Natural-gas futures for March delivery ended Wednesday at $2.174 per million British thermal units, down 53% from a year ago. In early trading, futures dipped below $2, a threshold that has rarely been breached over the past 20 years.
Production normally can’t fulfill demand in winter, so gas is drawn-out of storage facilities to make up for the shortfall. During an especially mild stretch at the start of this year, production outstripped demand and the volume of gas in storage rose, the only instance of a January inventory build in weekly Energy Information Administration data going back to the start of 2010.
The market currently is oversupplied by about 5 billion cubic feet a day and without producers choking back output, U.S. inventories would swell beyond storage capacity before next winter, said Ryan Smith, vice president of consulting at energy-data firm East Daley Analytics. “Prices might still have a little bit of downside risk,” he said.
Analysts and energy executives say that producers must dial back output to buoy prices. They expect drilling activity to decline most sharply in the Haynesville Shale, where break-even production costs are higher than in Appalachia’s Marcellus Shale, and in West Texas, where gas is an abundant byproduct of oil drilling.
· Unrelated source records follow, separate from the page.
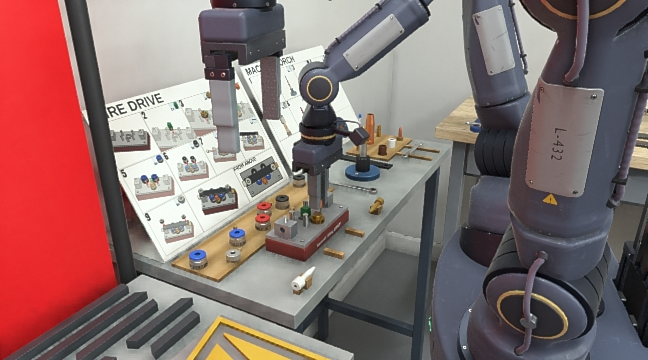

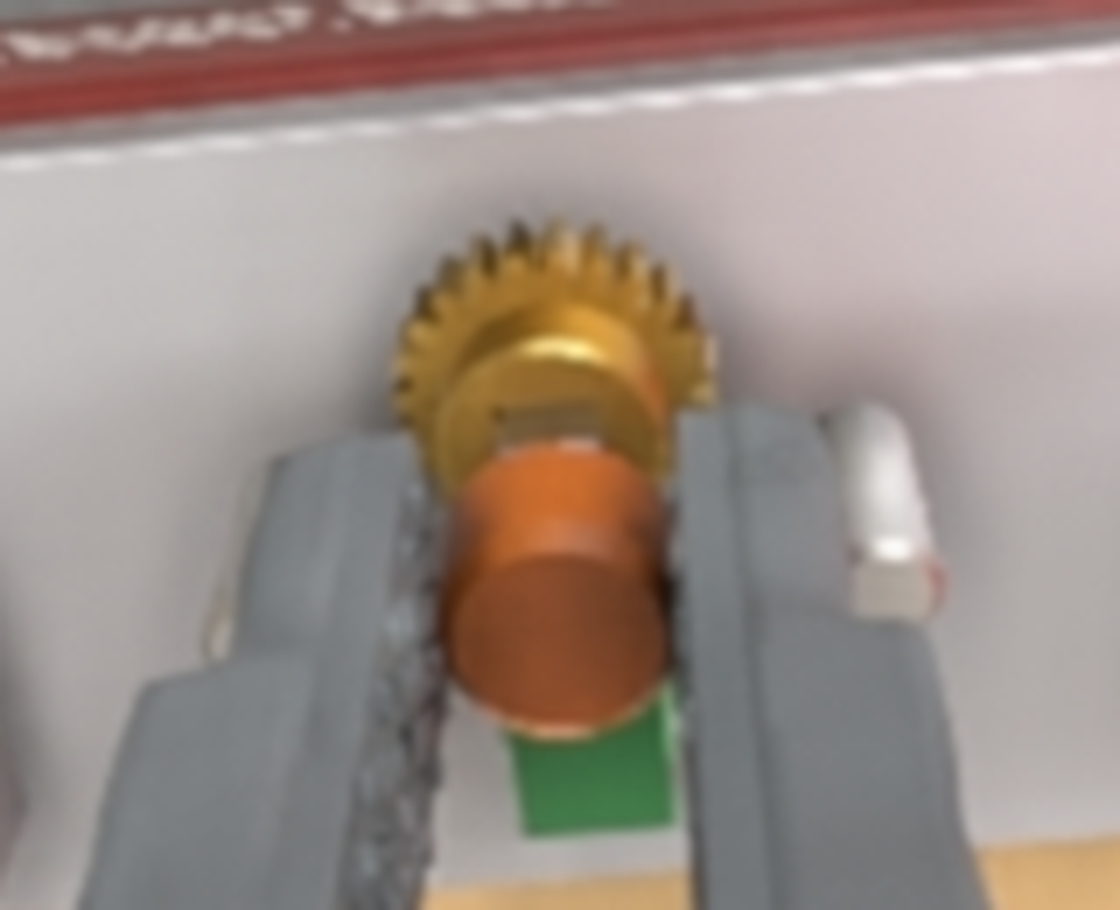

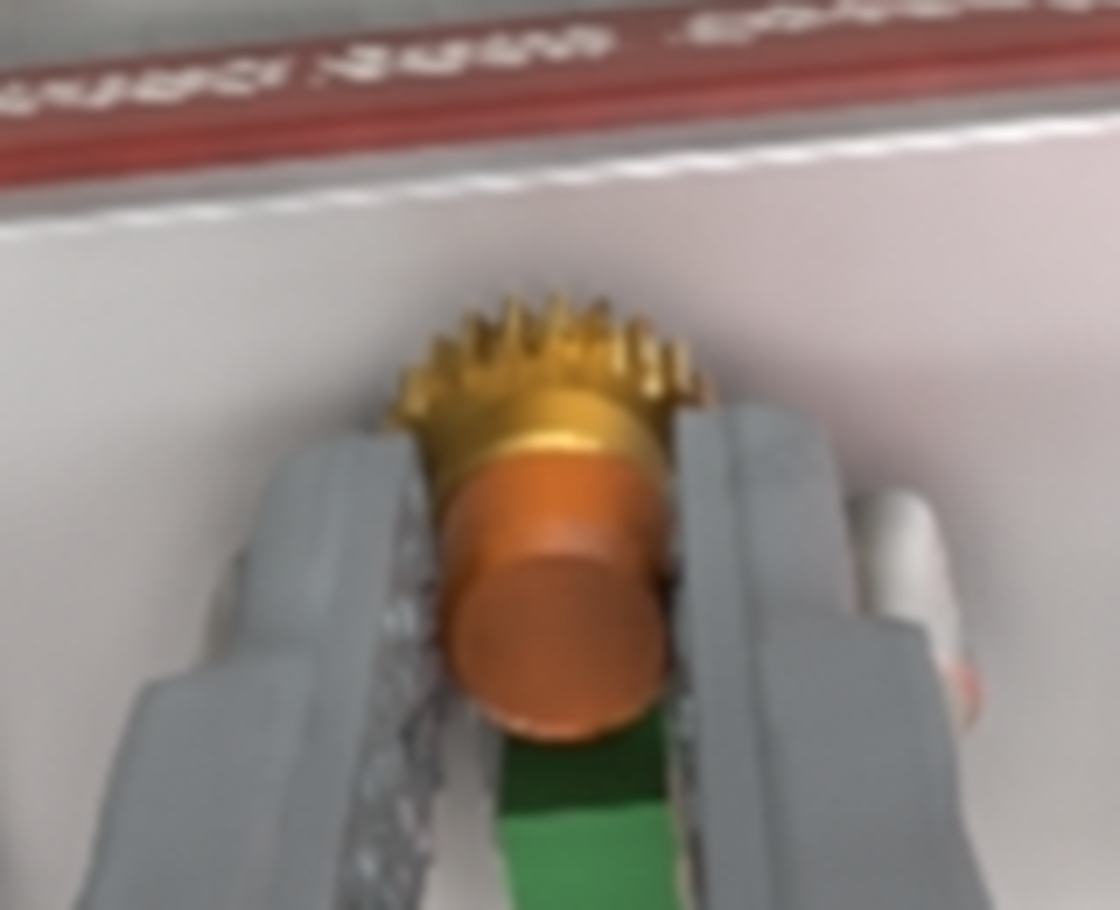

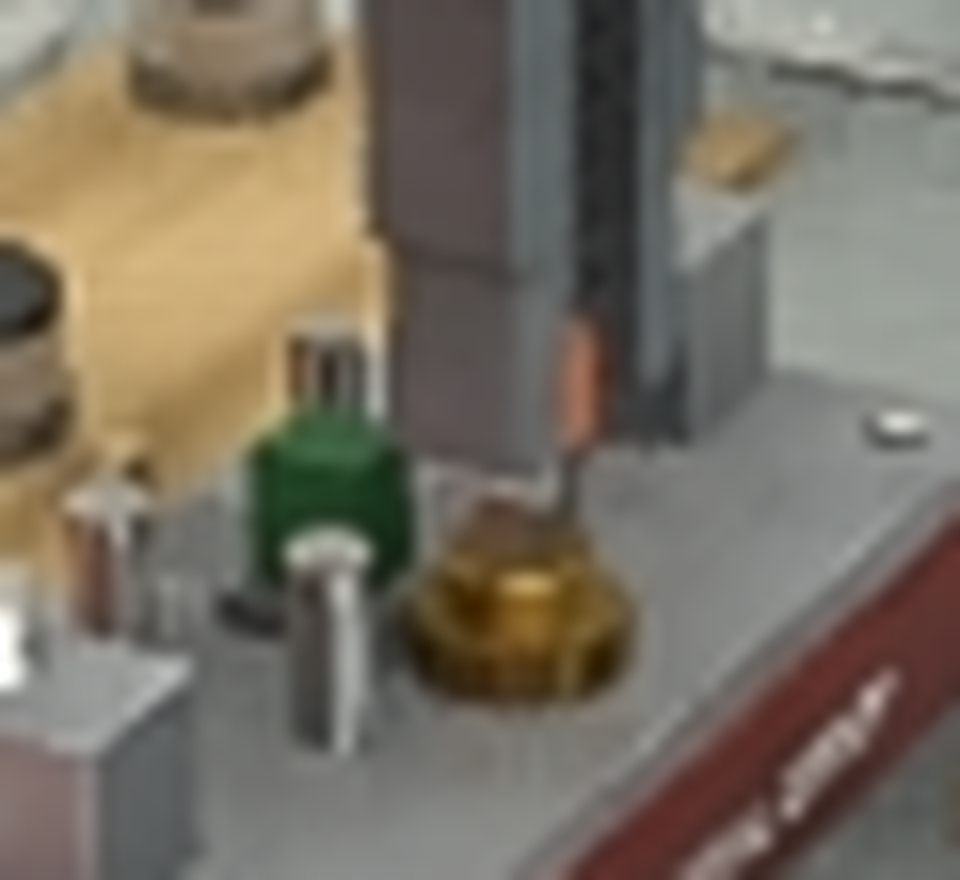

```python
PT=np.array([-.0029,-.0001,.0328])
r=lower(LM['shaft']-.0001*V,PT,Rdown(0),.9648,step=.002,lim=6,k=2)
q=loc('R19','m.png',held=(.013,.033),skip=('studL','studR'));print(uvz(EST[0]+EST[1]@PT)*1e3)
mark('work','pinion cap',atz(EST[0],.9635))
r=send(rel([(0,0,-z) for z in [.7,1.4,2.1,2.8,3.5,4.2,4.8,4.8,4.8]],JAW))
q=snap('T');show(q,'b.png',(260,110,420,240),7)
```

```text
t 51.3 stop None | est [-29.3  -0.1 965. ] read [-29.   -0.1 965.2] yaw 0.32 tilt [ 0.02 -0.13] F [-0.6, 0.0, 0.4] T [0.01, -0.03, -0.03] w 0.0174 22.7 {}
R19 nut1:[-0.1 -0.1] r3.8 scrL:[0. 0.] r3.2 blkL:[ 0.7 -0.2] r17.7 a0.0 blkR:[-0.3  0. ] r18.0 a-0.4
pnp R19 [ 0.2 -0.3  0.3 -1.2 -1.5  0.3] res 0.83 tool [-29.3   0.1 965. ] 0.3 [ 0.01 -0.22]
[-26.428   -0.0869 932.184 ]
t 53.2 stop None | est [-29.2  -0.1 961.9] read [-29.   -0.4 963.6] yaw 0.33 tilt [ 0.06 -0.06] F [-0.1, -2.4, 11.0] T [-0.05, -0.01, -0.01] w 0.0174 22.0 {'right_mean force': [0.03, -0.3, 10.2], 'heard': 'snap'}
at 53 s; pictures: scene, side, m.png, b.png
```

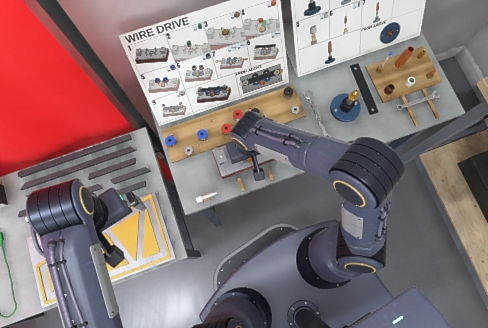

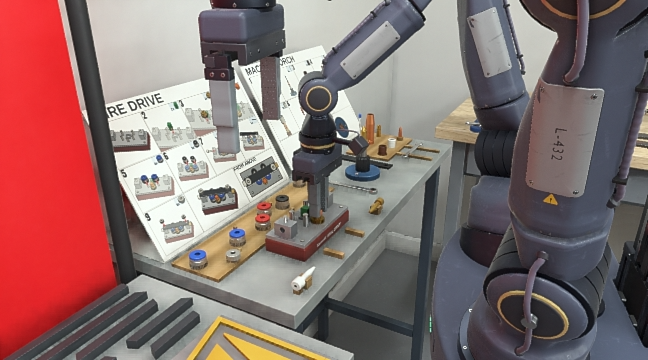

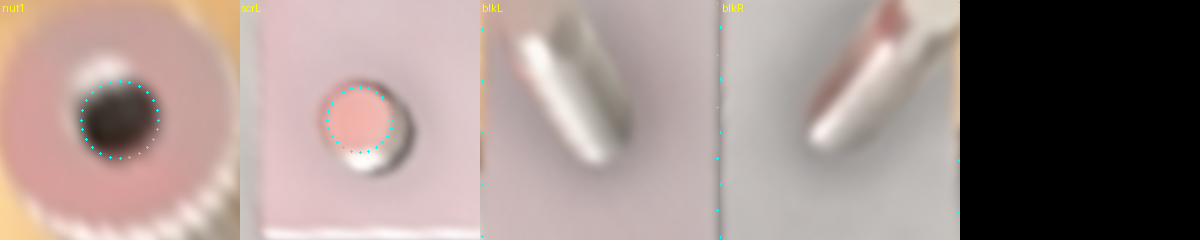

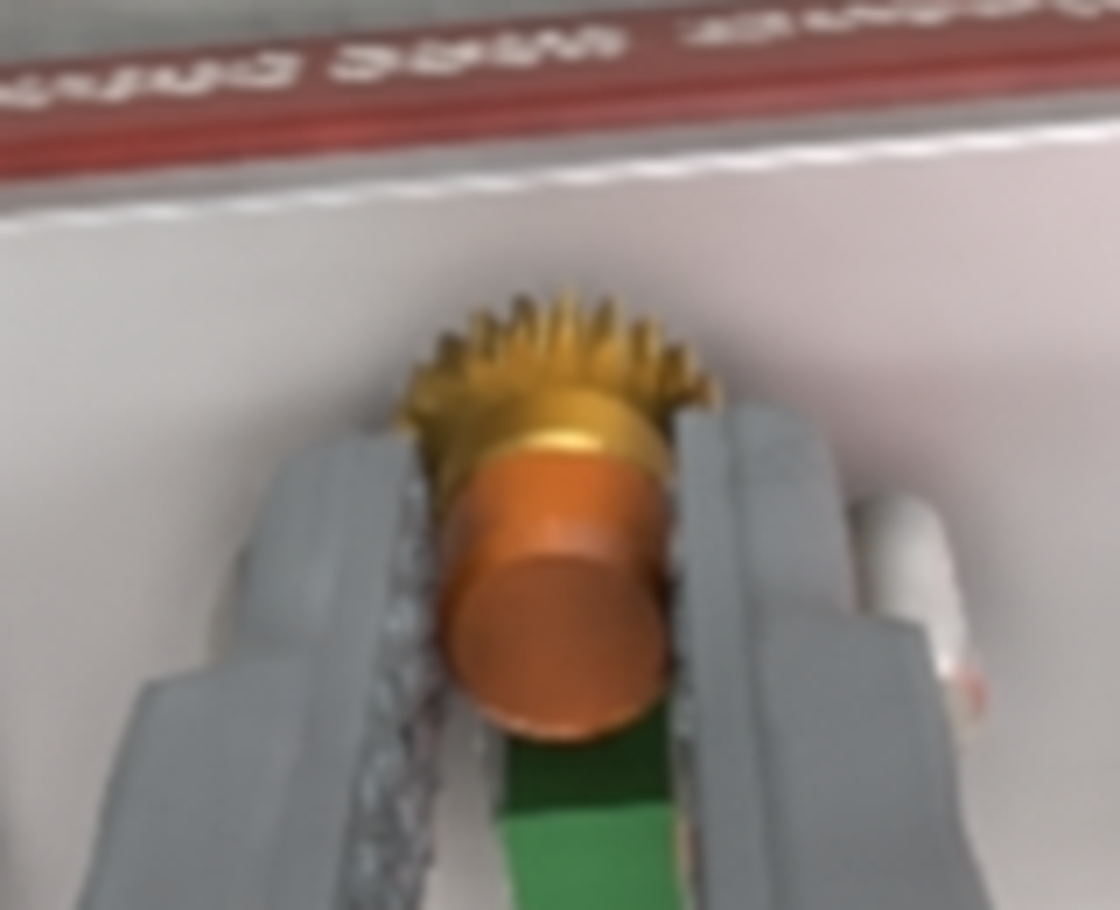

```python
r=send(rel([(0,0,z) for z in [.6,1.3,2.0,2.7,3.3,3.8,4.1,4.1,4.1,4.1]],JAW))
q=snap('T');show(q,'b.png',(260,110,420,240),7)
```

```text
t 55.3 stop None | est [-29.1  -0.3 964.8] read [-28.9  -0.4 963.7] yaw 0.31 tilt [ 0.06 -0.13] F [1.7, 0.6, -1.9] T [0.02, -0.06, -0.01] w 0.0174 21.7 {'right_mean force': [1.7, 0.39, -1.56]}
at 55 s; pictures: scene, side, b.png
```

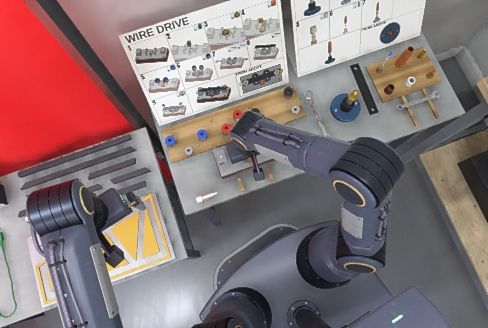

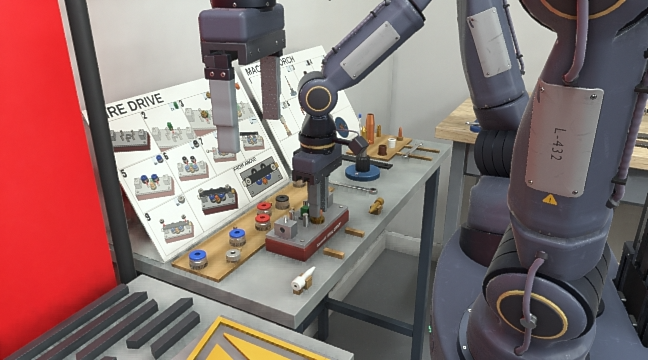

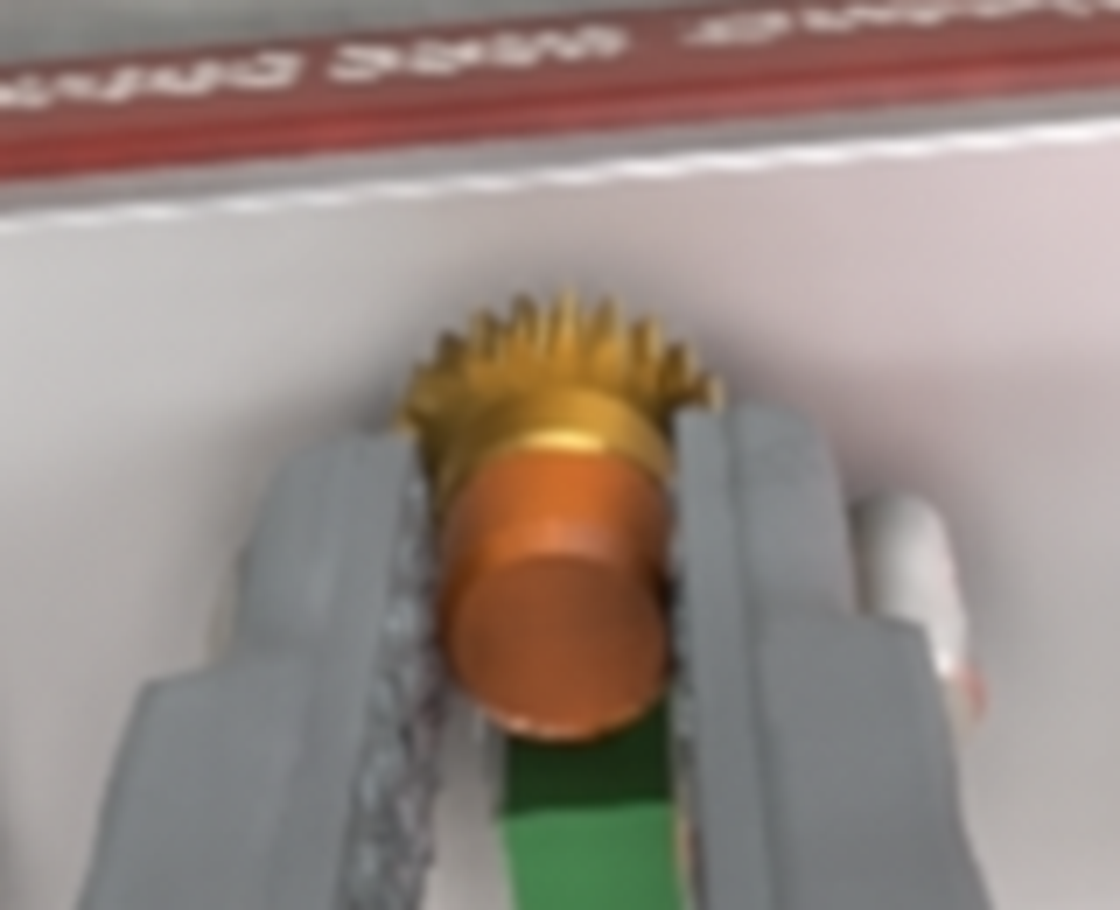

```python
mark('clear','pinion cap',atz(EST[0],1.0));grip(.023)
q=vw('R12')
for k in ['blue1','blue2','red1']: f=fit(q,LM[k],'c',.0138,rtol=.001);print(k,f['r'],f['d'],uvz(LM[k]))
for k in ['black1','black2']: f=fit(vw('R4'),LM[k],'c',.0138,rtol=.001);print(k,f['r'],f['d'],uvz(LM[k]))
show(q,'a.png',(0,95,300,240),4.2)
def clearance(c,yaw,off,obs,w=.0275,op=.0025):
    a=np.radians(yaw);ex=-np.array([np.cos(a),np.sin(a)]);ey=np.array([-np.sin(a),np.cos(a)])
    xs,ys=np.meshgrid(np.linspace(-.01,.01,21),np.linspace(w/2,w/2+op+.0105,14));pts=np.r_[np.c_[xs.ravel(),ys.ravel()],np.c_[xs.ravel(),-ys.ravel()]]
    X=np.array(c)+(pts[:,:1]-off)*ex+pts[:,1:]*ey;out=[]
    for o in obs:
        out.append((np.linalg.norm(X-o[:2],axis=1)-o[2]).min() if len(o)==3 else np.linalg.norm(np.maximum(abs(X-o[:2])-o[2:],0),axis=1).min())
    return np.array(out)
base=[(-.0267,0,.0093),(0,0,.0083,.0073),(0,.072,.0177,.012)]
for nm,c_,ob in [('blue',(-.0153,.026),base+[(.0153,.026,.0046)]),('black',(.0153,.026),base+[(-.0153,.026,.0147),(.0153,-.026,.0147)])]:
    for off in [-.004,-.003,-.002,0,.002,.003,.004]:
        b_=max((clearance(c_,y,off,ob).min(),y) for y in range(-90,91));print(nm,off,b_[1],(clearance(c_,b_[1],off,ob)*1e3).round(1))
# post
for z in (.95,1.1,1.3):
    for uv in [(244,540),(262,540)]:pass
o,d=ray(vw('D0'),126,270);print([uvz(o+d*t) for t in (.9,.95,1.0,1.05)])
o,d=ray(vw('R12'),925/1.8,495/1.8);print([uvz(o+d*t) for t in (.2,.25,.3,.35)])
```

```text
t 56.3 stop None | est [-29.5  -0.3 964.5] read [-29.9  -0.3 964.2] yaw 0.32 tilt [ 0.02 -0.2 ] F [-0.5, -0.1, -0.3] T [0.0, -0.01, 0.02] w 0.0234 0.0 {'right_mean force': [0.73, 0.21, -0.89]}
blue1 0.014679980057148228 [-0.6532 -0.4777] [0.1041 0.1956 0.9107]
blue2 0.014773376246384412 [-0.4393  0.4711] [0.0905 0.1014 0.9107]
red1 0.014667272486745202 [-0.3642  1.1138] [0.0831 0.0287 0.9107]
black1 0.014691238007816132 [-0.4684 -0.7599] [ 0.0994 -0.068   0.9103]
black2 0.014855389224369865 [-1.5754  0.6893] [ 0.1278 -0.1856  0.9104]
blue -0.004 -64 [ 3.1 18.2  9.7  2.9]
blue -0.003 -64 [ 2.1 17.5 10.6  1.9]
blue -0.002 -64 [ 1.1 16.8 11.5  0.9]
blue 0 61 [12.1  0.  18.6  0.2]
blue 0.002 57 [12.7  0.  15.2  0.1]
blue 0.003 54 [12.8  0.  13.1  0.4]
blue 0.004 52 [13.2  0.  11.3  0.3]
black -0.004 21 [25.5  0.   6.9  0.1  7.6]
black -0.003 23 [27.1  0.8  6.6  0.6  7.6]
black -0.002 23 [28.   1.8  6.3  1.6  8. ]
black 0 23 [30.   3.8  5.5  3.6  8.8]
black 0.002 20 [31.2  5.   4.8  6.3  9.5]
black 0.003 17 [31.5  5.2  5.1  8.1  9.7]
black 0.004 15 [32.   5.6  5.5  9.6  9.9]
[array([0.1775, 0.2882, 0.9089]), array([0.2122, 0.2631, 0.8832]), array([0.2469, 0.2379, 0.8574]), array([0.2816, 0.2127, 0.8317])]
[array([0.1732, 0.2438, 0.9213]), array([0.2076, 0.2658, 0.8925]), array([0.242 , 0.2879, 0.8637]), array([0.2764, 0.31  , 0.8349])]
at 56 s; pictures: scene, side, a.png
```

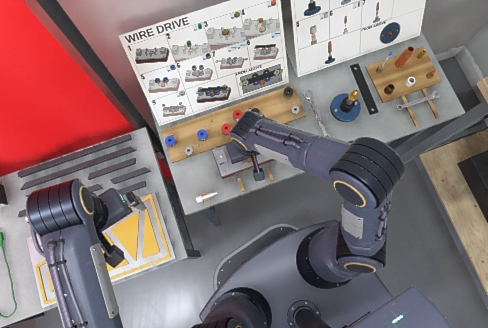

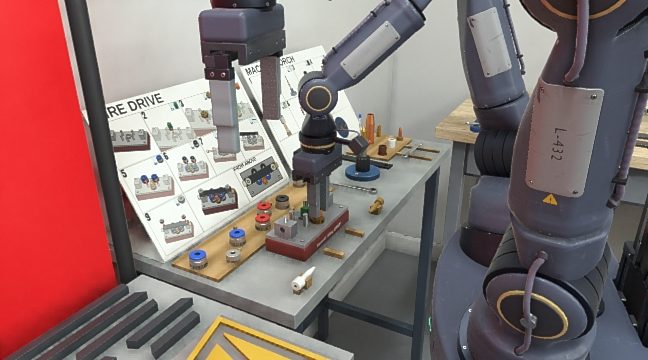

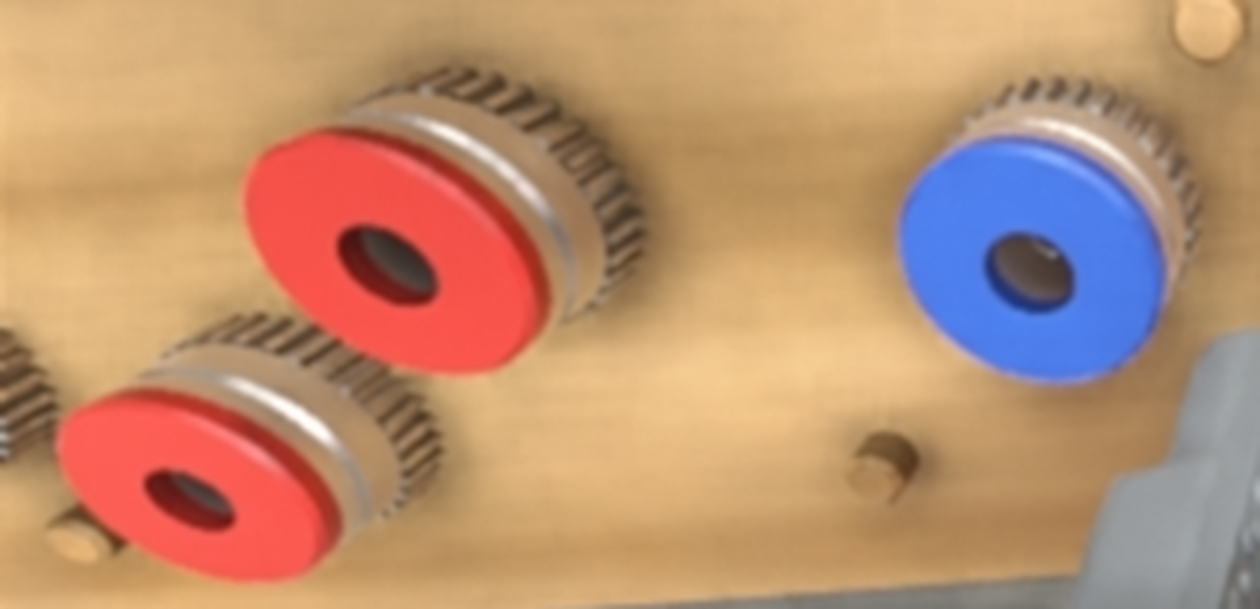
The Haynesville lies beneath East Texas and northern Louisiana. Drilling there has boomed since the lockdown to supply liquefied natural gas export terminals and chemical makers along the Gulf Coast. Already, though, big producers in the region are parking drilling rigs.
“The prudent step is to show capital discipline and reduce our activity levels,” Chief Executive Nick Dell’Osso said. “Given the price set up that’s in front of us now, we’re going to expect to curtail some gas in the shoulder season.”
Overall, producers received less than half as many drilling permits for the Haynesville and Marcellus shales in January as they did in December, according to Evercore ISI analysts.
Bank of America analysts told clients this week that they believe prices have bottomed and will average $2.45 per million BTUs during the first half of the year before rising in the second half. One risk to their outlook, they wrote, is that producers, flush from last year, might be better able to weather low prices and slow to cut back.
Demand should climb in the coming weeks as Freeport LNG restarts the Texas export facility that has been down since a June fire. The outage of one of the country’s largest gas export terminals has left a lot of gas in the domestic market that would have been shipped abroad. But big price gains aren’t expected until next year when a batch of new export terminals begin to open, boosting U.S. export capacity by 40%.
“The consensus call is gas is dead until late 2024, early 2025,” Truist Securities analyst Neal Dingmann said. “It’s hard to point to anything different until the large LNG projects start to come in late next year.”